When something is almost impossible to find ( like that missing favorite earring) we say it’s like trying to find a needle in a haystack. I know that feeling! The last few months I have been looking for my lost compass, and I’m starting to think I may even be looking in the wrong haystack. I need my compass to navigate! My intuition is on vacation in Mexico, and logical thinking is just too, too…logical. Which direction is my “true north”.
Change forced upon me or as a result of “non-decisions” has often brought me random chaos. Being spontaneous can be a good thing, but behaving like a runaway train is not. I’m lost in a forest of “shoulds” and the sun doesn’t reach the forest floor if I am people pleasing. So I need to know how to make a decision, but perhaps more importantly I need to get a clue about what my choices are. I don’t have an unlimited number of choices, but I also know I often limit my choices because of my “limiting” sense of unworthiness. Either or decisions could be broadened to include more than two choices. I could have chocolate, vanilla AND mint chip ice cream, but maybe not all on the same day. I could live in Colorado or Iowa or I could live in Colorado and Iowa, spending a part of the year in each state. I am considering the “and “ option seriously, but this does not mean that I believe I can have it all! What fun is it to be absolutely sure I am making the perfect decision? My experience is that there is no sure thing and life’s surprises may be way better than getting what I want.

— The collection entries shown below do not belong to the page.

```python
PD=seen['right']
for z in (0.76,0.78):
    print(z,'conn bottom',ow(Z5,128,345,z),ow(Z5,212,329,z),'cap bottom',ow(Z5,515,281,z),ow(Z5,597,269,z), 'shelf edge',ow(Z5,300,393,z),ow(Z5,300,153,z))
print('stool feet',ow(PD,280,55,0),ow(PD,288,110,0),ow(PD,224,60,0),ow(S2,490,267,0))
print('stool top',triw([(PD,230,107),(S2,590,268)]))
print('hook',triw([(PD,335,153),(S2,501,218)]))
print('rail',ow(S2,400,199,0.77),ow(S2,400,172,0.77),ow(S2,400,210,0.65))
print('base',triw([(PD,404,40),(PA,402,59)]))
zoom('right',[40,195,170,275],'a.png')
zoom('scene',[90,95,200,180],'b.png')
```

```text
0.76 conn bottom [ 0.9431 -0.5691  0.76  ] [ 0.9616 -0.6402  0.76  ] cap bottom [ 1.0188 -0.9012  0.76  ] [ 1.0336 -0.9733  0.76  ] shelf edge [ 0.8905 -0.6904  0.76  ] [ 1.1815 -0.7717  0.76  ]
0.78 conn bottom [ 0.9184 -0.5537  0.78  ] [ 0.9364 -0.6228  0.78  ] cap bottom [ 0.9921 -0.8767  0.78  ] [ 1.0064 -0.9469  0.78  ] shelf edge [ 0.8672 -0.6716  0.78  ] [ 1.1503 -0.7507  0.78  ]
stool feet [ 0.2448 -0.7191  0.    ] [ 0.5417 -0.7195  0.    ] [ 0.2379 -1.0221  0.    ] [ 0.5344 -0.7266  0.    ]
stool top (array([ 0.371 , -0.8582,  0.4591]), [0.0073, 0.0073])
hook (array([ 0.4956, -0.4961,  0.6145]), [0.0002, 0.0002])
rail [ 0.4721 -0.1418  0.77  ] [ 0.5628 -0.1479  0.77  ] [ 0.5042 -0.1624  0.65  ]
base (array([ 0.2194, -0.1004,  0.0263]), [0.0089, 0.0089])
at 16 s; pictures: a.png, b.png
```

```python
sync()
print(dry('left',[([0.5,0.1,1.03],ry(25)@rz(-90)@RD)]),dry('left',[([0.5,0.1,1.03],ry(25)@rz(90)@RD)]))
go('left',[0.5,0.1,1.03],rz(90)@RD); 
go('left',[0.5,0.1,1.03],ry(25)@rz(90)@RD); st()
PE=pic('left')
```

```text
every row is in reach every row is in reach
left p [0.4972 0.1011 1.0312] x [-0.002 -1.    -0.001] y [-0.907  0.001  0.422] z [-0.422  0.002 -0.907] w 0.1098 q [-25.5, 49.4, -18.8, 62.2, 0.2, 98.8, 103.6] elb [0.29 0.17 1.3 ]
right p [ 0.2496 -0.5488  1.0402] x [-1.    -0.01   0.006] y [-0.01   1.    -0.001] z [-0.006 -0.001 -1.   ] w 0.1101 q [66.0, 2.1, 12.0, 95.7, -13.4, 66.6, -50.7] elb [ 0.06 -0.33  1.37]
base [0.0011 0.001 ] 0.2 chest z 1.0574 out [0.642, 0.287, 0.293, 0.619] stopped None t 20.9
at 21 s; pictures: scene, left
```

Most of you probably remember the “Where’s Waldo” books. He was hidden on the page amid hundreds of other little figures. So maybe I can write my version of “Where’s Danita”. There’s Danita walking her dog Roscoe with her friend Larraine and her dog Hector. Theres Danita on the exercise recumbent bike at the Senior Center. There’s Danita at her favorite coffee shop writing, or reading or having marathon talks with her friends. There’s Danita at Elderhaus facilitating the caregiving group and gently promoting sharing from all members. So at this point in time I am choosing these activities and this is how I spend my day.
Whether I am aware of it or not, my life is just a series of choices and decisions. Over the years I have made many decisions about a million choices. Now I worry that some of those choices don’t fit anymore, and I need to make some changes and face more decisions. Meanwhile I lost Danita (myself) on the page of life. Because of years of therapy I am less concerned with “how” and “why” I got here or there. Starting from “now” the question is “where” do I want to be. I am talking about where I want to be geographically, emotionally and spiritually. So if you see me, point me in the direction of home. If you find my compass please return it, I am offering a reward .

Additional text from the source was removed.